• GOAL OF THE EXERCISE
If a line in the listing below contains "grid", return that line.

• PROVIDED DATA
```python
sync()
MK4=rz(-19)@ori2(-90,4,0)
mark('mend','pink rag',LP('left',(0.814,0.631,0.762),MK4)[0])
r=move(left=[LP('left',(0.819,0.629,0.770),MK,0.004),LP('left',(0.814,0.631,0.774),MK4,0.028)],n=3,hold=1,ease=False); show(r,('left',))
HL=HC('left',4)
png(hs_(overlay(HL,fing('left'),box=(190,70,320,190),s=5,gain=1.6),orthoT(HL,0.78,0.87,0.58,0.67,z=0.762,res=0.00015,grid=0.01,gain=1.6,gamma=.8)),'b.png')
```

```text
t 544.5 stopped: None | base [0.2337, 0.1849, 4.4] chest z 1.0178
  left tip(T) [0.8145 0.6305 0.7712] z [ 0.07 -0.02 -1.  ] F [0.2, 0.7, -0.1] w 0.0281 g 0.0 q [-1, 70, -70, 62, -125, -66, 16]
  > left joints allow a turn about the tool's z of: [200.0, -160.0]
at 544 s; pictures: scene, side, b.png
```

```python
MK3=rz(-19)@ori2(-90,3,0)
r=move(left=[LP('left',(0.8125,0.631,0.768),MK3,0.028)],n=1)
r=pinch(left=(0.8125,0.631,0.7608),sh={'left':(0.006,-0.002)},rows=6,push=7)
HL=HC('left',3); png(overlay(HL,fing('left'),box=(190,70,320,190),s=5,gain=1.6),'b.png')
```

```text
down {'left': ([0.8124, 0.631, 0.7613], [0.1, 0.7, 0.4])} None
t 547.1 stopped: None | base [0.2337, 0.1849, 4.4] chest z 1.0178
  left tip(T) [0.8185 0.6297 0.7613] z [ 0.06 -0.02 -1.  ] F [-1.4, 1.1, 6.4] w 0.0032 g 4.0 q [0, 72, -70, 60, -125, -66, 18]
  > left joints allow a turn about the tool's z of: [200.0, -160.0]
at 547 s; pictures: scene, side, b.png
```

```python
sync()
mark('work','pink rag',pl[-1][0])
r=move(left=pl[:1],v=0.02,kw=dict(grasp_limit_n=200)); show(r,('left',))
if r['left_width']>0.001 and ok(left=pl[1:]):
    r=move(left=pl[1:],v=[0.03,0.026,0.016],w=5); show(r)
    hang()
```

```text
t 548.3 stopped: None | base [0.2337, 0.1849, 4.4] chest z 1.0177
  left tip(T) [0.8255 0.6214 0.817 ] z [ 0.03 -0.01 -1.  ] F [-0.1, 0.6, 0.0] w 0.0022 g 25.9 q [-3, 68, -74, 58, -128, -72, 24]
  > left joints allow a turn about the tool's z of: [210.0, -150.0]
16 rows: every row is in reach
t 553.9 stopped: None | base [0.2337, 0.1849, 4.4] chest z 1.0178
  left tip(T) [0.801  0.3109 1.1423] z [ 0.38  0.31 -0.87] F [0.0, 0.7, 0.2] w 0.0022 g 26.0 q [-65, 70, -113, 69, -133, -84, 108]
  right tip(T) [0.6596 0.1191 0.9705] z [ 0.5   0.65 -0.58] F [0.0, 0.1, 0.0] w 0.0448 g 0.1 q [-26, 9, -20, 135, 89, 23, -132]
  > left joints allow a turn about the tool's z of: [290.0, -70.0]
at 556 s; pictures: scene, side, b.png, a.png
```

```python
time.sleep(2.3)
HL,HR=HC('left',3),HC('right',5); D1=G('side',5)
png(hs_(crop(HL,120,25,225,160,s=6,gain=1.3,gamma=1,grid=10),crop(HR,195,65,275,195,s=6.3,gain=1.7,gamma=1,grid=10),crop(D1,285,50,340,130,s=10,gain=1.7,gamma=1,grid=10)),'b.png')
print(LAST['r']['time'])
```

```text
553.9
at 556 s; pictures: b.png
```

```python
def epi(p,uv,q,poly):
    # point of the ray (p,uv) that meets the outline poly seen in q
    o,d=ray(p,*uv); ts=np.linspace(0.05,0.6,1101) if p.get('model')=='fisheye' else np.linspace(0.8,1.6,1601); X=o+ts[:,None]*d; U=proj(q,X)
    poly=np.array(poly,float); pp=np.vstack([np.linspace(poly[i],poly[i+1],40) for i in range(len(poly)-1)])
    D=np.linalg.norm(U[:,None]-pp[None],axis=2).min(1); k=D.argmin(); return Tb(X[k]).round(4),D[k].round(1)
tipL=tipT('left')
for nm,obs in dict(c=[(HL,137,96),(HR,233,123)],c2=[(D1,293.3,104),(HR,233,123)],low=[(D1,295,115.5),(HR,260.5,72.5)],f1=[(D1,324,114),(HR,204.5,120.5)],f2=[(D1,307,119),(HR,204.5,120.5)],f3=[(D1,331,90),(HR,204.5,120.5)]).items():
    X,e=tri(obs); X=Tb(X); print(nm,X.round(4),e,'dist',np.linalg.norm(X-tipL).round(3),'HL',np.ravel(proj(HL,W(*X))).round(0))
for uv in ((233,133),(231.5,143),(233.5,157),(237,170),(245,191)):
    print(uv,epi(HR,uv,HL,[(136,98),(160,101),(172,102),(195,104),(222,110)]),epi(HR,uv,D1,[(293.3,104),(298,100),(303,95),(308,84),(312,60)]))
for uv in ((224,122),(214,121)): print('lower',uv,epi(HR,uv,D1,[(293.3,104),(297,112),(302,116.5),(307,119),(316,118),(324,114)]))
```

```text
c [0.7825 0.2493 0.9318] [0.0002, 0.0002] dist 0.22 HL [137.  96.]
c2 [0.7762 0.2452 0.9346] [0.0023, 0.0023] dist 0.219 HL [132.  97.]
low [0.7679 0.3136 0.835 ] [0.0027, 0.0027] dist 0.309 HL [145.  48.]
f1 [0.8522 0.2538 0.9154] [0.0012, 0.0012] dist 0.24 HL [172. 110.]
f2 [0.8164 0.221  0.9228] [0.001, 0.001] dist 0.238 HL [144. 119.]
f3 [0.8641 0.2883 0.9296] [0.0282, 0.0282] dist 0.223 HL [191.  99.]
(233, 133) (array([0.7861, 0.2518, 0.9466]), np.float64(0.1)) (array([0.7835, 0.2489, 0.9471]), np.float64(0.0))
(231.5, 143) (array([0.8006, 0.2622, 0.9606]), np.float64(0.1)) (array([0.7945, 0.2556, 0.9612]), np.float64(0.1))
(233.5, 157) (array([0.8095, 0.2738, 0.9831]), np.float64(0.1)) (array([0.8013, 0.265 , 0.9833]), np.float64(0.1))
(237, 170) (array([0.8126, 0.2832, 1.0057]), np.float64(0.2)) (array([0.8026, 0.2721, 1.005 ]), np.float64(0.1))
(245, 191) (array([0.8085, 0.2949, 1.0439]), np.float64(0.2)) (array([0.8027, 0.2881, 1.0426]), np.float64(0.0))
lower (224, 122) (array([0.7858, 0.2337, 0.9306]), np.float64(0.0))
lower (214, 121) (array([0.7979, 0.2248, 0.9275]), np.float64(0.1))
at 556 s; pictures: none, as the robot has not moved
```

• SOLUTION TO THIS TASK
png(hs_(overlay(HL,fing('left'),box=(190,70,320,190),s=5,gain=1.6),orthoT(HL,0.78,0.87,0.58,0.67,z=0.762,res=0.00015,grid=0.01,gain=1.6,gamma=.8)),'b.png')
png(hs_(crop(HL,120,25,225,160,s=6,gain=1.3,gamma=1,grid=10),crop(HR,195,65,275,195,s=6.3,gain=1.7,gamma=1,grid=10),crop(D1,285,50,340,130,s=10,gain=1.7,gamma=1,grid=10)),'b.png')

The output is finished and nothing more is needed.